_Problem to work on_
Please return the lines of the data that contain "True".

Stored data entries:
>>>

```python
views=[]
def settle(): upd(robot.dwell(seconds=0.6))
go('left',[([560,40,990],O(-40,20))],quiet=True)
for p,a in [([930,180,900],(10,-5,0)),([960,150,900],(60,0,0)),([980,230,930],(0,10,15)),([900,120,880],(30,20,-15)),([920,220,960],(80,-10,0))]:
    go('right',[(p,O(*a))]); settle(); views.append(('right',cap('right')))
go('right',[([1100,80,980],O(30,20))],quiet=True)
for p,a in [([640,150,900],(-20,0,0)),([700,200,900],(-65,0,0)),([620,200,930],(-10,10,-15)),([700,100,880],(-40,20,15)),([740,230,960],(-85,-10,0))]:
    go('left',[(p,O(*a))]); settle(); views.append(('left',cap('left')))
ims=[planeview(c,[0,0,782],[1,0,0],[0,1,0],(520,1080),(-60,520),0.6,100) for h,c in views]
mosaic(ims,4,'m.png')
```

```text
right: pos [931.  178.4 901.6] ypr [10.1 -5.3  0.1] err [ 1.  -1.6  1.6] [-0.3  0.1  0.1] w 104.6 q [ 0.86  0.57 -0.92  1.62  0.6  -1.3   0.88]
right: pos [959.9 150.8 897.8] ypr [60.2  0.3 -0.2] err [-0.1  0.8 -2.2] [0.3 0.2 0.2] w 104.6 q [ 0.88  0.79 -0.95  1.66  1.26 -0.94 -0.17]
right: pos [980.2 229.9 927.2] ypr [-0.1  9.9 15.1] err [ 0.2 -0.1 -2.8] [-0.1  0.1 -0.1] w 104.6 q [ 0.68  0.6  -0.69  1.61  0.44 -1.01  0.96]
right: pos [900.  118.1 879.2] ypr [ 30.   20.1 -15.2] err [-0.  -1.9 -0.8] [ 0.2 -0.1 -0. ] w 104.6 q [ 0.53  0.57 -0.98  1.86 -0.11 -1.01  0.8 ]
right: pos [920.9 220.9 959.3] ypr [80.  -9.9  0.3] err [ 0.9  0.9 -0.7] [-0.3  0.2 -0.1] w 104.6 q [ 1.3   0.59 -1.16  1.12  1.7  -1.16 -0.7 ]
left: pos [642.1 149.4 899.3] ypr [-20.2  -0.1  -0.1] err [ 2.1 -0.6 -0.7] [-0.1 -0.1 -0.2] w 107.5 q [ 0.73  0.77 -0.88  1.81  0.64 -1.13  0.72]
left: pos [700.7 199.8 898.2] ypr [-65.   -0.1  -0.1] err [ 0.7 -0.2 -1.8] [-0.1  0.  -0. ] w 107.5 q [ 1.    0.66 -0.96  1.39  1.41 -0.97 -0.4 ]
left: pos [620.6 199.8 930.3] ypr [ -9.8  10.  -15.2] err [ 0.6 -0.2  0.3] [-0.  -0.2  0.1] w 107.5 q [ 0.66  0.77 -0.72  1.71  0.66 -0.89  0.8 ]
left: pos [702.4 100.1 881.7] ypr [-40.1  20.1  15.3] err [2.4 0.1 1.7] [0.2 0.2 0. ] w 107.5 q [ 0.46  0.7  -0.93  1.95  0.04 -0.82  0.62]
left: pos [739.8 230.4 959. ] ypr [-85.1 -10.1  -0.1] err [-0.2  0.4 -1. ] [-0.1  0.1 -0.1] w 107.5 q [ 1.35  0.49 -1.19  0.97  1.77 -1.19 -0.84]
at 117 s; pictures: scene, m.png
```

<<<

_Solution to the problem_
go('left',[([560,40,990],O(-40,20))],quiet=True)
go('right',[([1100,80,980],O(30,20))],quiet=True)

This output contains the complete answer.